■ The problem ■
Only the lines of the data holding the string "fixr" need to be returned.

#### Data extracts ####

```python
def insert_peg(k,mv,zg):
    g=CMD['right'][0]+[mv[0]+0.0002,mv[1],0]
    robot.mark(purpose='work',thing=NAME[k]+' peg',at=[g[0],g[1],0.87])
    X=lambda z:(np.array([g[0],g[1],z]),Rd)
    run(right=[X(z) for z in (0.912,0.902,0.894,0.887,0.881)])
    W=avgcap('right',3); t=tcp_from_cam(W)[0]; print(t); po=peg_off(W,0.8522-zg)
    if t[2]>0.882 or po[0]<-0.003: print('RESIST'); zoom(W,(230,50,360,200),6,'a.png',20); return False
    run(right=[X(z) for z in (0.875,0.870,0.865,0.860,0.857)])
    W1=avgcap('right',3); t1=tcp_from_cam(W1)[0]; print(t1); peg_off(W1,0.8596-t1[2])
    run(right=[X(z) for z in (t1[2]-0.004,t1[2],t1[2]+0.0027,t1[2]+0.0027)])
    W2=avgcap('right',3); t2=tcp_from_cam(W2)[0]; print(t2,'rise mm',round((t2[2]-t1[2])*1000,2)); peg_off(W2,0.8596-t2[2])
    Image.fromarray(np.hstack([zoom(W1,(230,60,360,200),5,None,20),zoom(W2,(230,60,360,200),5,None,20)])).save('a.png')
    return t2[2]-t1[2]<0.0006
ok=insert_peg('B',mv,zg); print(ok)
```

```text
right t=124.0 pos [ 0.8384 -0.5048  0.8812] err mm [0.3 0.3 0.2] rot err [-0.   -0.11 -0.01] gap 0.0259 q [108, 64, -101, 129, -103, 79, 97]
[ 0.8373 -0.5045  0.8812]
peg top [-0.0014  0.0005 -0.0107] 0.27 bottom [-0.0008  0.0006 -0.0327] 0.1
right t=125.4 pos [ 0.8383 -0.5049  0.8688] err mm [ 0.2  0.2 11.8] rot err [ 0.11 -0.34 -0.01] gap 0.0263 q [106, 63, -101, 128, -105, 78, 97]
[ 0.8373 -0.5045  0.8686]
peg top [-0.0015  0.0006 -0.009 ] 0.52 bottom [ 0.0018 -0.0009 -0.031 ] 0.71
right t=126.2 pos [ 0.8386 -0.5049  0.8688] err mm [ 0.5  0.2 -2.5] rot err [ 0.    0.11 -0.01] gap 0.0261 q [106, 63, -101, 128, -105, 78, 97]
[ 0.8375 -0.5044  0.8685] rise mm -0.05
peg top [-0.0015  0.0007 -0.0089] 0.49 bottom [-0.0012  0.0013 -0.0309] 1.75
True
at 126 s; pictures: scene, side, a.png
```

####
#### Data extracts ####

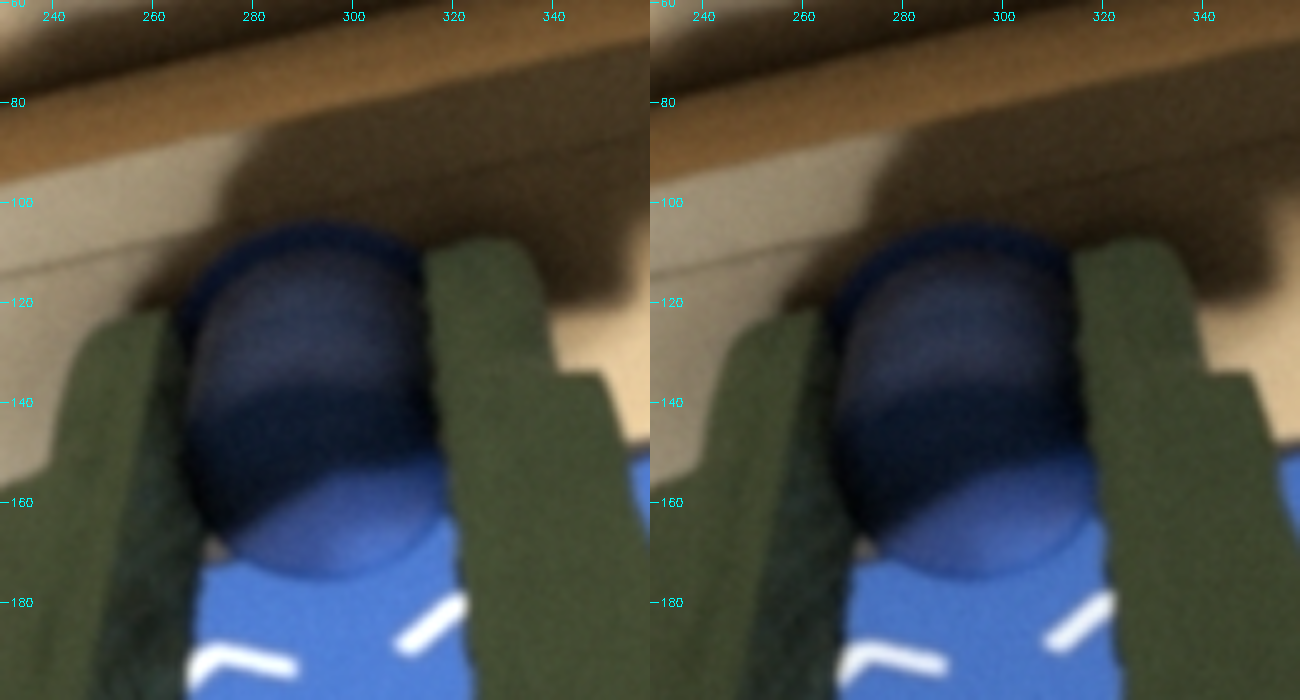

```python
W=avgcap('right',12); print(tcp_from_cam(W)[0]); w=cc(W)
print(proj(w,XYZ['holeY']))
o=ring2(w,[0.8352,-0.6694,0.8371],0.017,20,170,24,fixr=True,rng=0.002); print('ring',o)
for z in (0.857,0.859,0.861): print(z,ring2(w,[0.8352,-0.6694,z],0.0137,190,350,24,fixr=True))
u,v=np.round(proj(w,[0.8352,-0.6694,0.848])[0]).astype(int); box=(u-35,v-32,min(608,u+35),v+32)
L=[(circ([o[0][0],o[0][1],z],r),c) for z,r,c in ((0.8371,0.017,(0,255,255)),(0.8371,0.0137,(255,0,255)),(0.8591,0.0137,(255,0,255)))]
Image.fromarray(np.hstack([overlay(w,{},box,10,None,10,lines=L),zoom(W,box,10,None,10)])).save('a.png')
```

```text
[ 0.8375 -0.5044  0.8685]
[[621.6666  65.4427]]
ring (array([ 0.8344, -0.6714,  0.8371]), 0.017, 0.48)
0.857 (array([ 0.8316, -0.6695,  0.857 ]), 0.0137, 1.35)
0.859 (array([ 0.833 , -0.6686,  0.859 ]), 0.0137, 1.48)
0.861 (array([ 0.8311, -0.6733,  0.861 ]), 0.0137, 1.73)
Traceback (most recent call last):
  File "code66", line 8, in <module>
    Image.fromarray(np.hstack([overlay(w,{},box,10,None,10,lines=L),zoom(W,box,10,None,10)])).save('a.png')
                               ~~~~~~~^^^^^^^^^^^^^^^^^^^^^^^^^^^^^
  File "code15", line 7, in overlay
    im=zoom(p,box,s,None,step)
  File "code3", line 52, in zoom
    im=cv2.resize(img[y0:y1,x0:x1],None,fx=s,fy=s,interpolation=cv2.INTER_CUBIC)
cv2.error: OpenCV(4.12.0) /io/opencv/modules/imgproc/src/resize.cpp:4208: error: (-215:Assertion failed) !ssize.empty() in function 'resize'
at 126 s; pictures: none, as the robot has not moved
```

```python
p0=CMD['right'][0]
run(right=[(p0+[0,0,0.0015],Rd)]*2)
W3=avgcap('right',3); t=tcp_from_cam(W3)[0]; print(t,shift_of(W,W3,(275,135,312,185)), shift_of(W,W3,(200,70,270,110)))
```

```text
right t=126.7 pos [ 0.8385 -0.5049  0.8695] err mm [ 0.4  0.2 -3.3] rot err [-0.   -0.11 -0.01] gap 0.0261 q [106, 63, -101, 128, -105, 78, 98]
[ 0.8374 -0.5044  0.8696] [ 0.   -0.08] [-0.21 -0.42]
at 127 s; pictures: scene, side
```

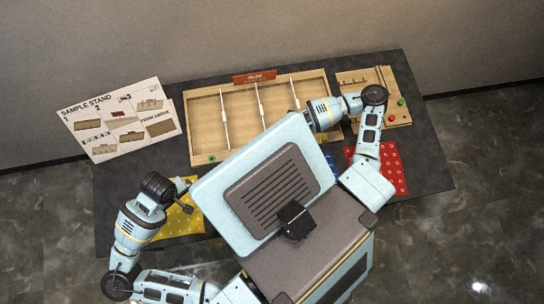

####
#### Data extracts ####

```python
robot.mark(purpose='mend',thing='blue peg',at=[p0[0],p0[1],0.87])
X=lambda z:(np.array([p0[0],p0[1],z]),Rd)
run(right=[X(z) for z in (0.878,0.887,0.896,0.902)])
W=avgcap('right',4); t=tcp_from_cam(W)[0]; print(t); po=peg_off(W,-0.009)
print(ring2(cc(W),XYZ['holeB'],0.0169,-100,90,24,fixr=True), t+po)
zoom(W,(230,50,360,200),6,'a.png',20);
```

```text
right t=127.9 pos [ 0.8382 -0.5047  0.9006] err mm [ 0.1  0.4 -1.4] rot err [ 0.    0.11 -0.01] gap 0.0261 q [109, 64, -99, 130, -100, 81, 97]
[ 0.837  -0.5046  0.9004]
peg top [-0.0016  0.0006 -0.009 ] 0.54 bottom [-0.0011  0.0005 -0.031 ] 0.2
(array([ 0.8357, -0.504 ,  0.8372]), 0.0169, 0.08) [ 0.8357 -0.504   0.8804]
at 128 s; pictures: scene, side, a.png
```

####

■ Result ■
o=ring2(w,[0.8352,-0.6694,0.8371],0.017,20,170,24,fixr=True,rng=0.002); print('ring',o)
for z in (0.857,0.859,0.861): print(z,ring2(w,[0.8352,-0.6694,z],0.0137,190,350,24,fixr=True))
print(ring2(cc(W),XYZ['holeB'],0.0169,-100,90,24,fixr=True), t+po)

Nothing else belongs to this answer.